Throughout wartime and beyond, the Hogg Foundation’s leader and director, Dr. Robert Lee Sutherland, fought for causes that harmonize with today’s notions of social justice. Sutherland urged audiences of civic leaders, educators, and employers to resist the growing propensity of people “learning to hate” citizens whose ancestors came from Axis/enemy countries, stating that it was “proof of the need for positive mental health… (urging people) to hate a bad system of control, but not a fourth of the world’s population.” In addition to fighting systemic racism, the foundation and Sutherland attacked sexism. Proclaiming that “The Women’s Army Corps has helped destroy the final tabu [sic], assuring an equal status for women in the post-war world,” and further declaring in one talk:

([T]he Women’s Army Corps have) helped remove the few lingering superstitions about the efficiency of women workers. When during wartime, women can replace men in important types of military work, their ability to be trained for almost any type of service is established… (which) should lead to the more complete acceptance of women in the task of post-war planning. In the future, conference tables will have men and women working together planning the solution of international problems, as well as home front affairs.** 

Tornadoes Over Texas

Dr. Harry Moore’s book, Tornadoes Over Texas, published by University of Texas Press in 1958, was an in-depth study of the effects and consequences of the devastating tornadoes which hit Waco and San Angelo, Texas on May 11, 1953. To compound the devastation for San Angelo, another storm hit almost exactly one year later, crippling the rebuilding process. With a broad spectrum of experts collaborating on the study, Tornadoes Over Texas described more than the events themselves, evaluating the short- and long-term aftermath for these communities in the wake of the storm. Dr. Moore, a professor of sociology at The University of Texas at Austin, soon became known as an expert on disaster research.
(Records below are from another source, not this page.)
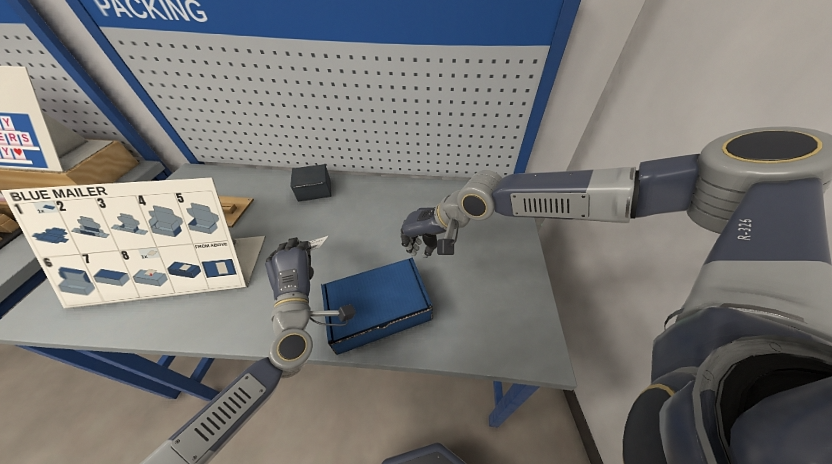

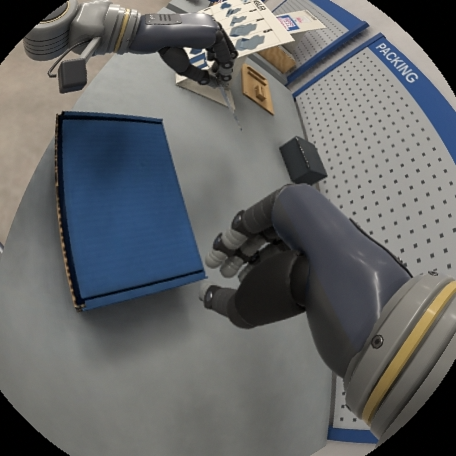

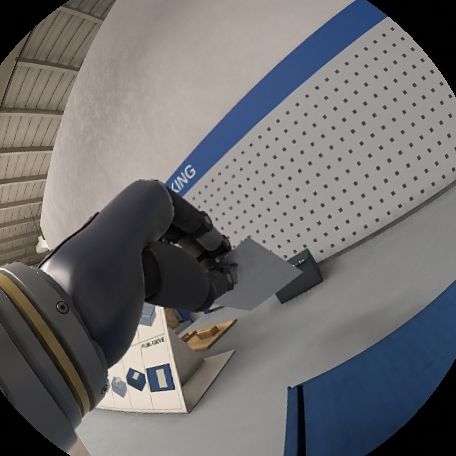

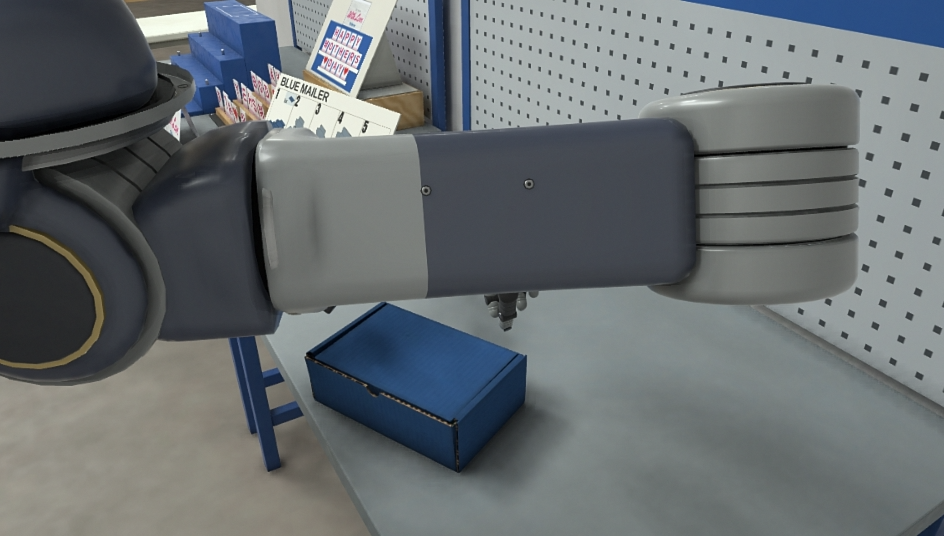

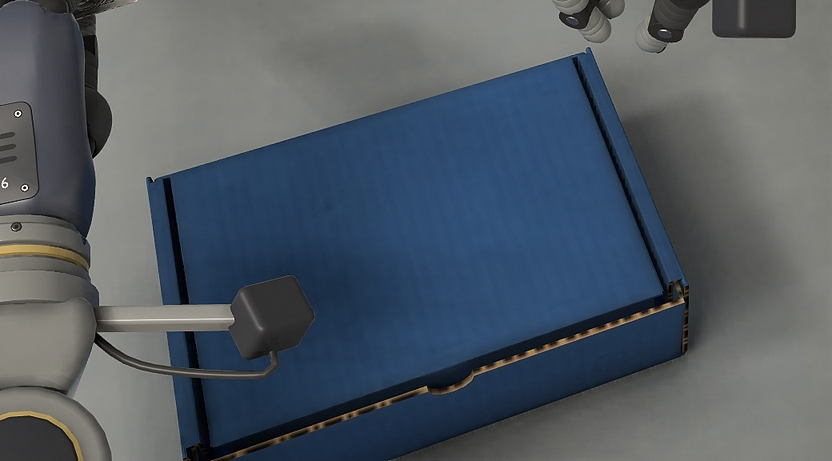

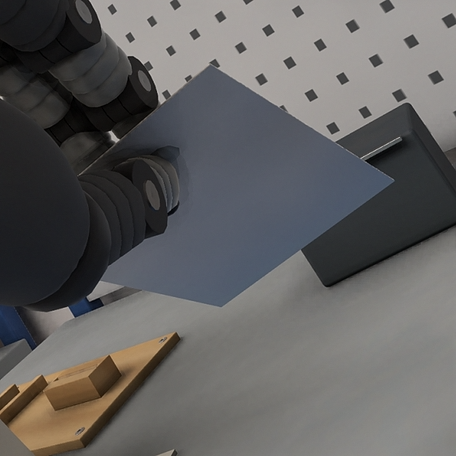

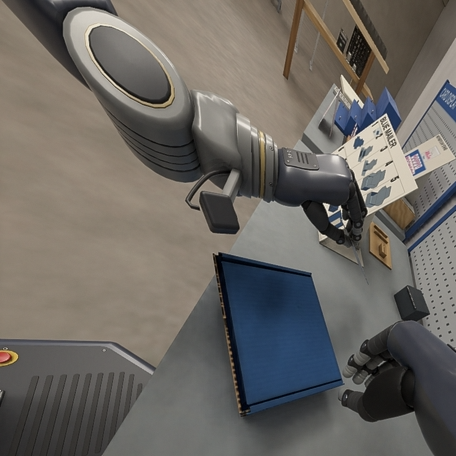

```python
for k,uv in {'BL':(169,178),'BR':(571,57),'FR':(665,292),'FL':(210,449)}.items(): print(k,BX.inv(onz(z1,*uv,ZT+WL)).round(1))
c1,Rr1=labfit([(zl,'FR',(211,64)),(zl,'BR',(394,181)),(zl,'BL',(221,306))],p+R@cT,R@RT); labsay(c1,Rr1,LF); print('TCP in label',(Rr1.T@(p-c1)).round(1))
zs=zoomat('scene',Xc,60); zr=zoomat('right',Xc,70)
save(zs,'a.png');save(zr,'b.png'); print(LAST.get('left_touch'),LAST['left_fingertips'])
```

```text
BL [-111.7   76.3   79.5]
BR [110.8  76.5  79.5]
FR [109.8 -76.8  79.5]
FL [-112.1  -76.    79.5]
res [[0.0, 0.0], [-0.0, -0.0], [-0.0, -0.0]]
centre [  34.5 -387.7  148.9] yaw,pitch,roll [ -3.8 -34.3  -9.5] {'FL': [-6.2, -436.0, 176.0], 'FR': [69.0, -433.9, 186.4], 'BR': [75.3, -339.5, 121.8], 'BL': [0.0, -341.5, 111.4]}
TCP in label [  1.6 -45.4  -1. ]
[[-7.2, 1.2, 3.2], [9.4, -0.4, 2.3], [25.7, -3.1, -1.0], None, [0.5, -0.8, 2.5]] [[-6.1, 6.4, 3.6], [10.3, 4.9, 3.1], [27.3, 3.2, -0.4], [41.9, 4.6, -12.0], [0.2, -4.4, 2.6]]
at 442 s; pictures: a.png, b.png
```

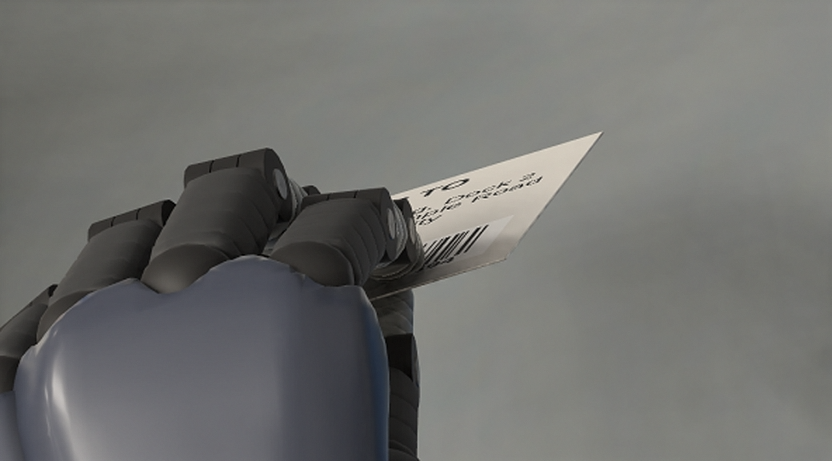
As is often the case, the worst impacts of the disaster were felt by t racial and ethnic minority groups and those at the bottom of the socioeconomic ladder. Based on Dr. Moore’s research, groundbreaking work detailing plans for disaster preparedness and forming public safety nets began in earnest. This pioneering work was done with support from the Hogg Foundation and other departments across UT including the Office of Emergency Planning of the President, the Office of Civil Defense, and the dean of Arts and Sciences, Dr. Alton Burdine.*** It set the course for disaster preparedness planning nationwide, most importantly the subsequent development of mental health strategies to help communities cope, especially for those who are most vulnerable.

Another lasting legacy grew from this study of disasters in the form of the Moore Fellowship at the Hogg Foundation. Established in 1995 by the estate of Dr. Bernice Moore, the award is made in honor of her late husband’s vocation studying the human experience in crisis and adversity. Eligible students apply for an unrestricted, one-time $20,000 award in support of completion of their dissertations.

Nightmare at Noon

On August 1, 1966, The University of Texas and the greater Austin community lived through the worst tragedy in its history: the Charles Whitman mass shooting. The foundation’s offices were on the 24th floor of the Tower, just five flights below where Whitman stood for 90 minutes, cutting random people’s lives short. The very first person killed, tower receptionist Edna Townsley, was a good friend to many on the staff. Eleven Hogg staff members were present and accounted for that day, barricaded in their offices during the rampage. And we have this gripping first person account from Linda Swan-Adkins, in an interview for Into the Fold, our podcast.

But the Hogg Foundation was more than a bystander. In the shooting’s aftermath, the foundation played a leading role in the development of campus mental health services for students and faculty. Even before the shooting, director Robert Sutherland and Dr. Ira Iscoe, a longtime ally of the foundation, both served on a task force created by the UT Board of Regents to recommend improvements to the university’s student counseling services. After the shooting these efforts took on a renewed vigor, with Iscoe especially being instrumental in improvements such as an increase in the number of full-time counselors at the health center, the hiring of graduate student counselors for undergraduate dormitories, and the development of a 24-hour crisis hotline.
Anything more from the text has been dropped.